И тут вдруг, ближе к вечеру, начинается просмотр какого-то интерактивного серила – сначала идет первая серия, в которой намечается завязка в сюжете. Видит он, будто бы, приходит к нему в гости не молодуха, искрящаяся энергией, а пожилая пенсионерка со своими проблемами, кстати, очень курносая, что для девочки, возможно и привлекательно, а пожилую даму уже перестает украшать, и просит она у него косу. «Дай-ка ты мне, милый человек, косу. Наметила, – говорит она, – я покосить тут, а то уж слишком всё заросло, да и на корм скоту, сам знаешь, необходимо сено».
– Ну, дам я тебе косу, – говорит он, – а мне какая от этого будет польза? Чем ты мне за это отплатишь?
А она говорит: «Не сомневайся. Я женщина памятливая, если что, где, когда обещала, выполняю, относясь к порученному делу и взятым на себя обязательствам ответственно и соблюдая намеченные сроки».
На другую ночь демонстрируется ему уже последующая, вторая серия, как потом выясняется с помощью телепрограммы, последняя.

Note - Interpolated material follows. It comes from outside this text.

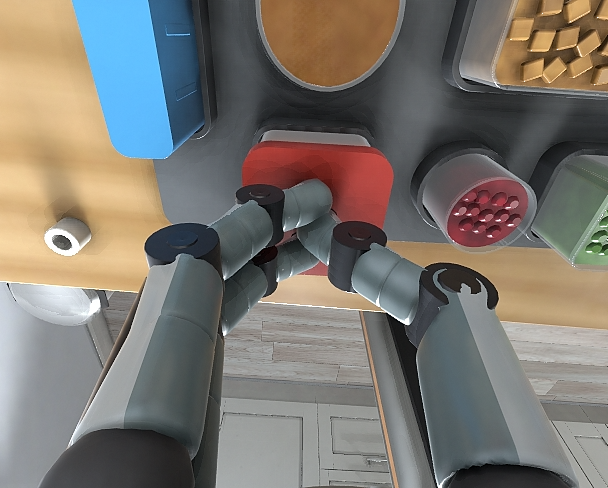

Причем, происходит опять не пассивное созерцание, а снова интерактивное действие, со всеми сопутствующими ощущениями, но без вашего согласия на участие в съемках.
Понимает он, что стоит на широком поле, и, как будто, он – трава, наряду с другими ему подобными.
Пригревает солнце, он млеет и нежится, глядя на облака и голубое небо.